Tocca pure temi sacri come la scaramanzia.
«Quando siamo arrivati a Napoli, siamo stati ospiti in un hotel pieno di “cornetti” e ci hanno spiegato che crederci è da stupidi, ma non crederci è sbagliato... E infatti ora ne abbiamo diversi anche a casa. Nel calcio la scaramanzia la fa da padrona, io l’ho imparato piano piano anche grazie a mia suocera, che ne ha viste tantissime nella vita, prima con Diego e ora con Giovanni. C’è anche lei nella serie: per me è l’immagine dell’esperienza di questa dimensione, nessuna più di lei può raccontare come si vive in una famiglia di calciatori».
E Giovanni era d’accordo con il progetto?
«Sì, certo. Mi ha sempre spronata a fare ciò che desideravo e qui a Napoli ho trovato la dimensione e lo spazio giusto per raccontare come ho trovato la mia strada accanto a lui».

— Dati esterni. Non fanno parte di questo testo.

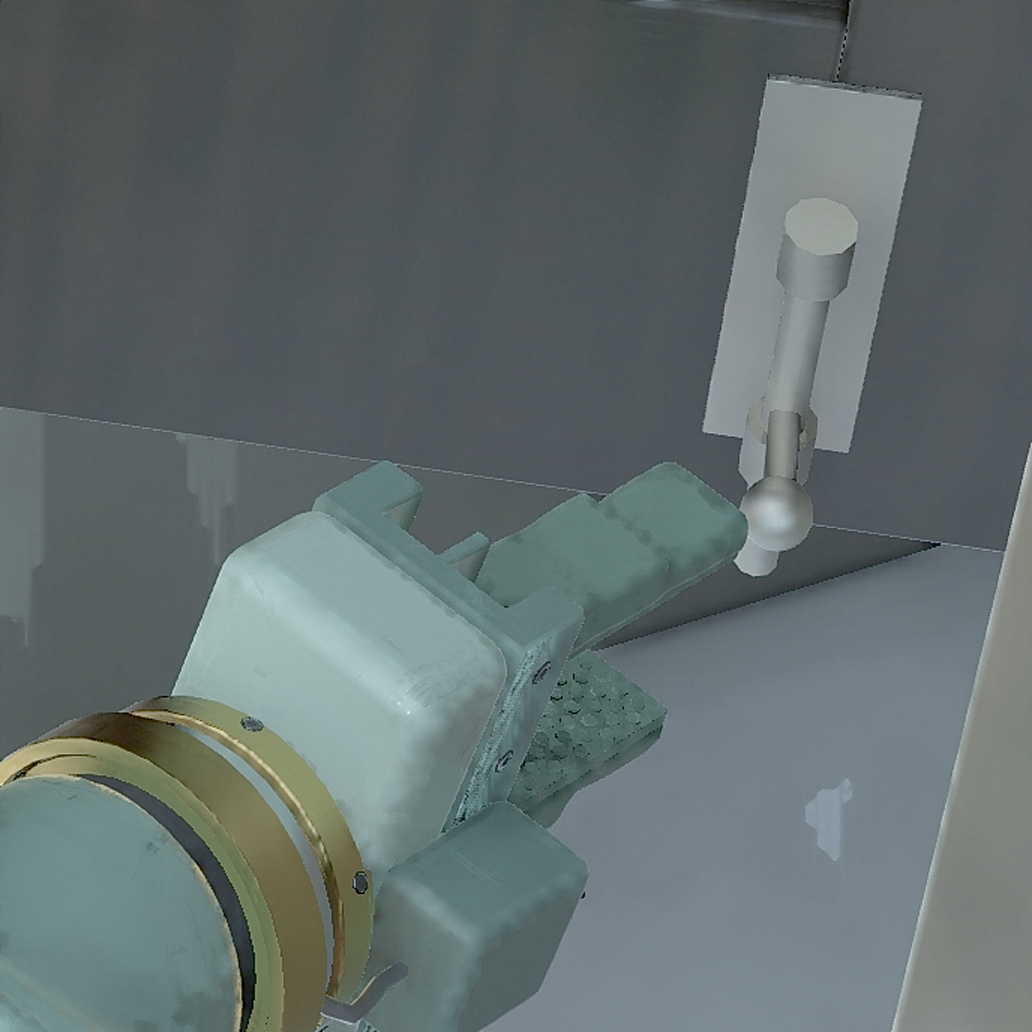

Napoli è un po’ Argentina, non trova?
«Ma che un po’, sembra di starci sul serio. Lo ha detto anche Diego, il papà di Giovanni, quando è venuto a trovarci la prima volta. C’è una somiglianza incredibile tra i colori, i profumi, la passione e il calore delle persone. E anche per questo ho dedicato una puntata ai due mondi uniti, parlando di caffè e mate, due simboli iconici di Napoli e Argentina».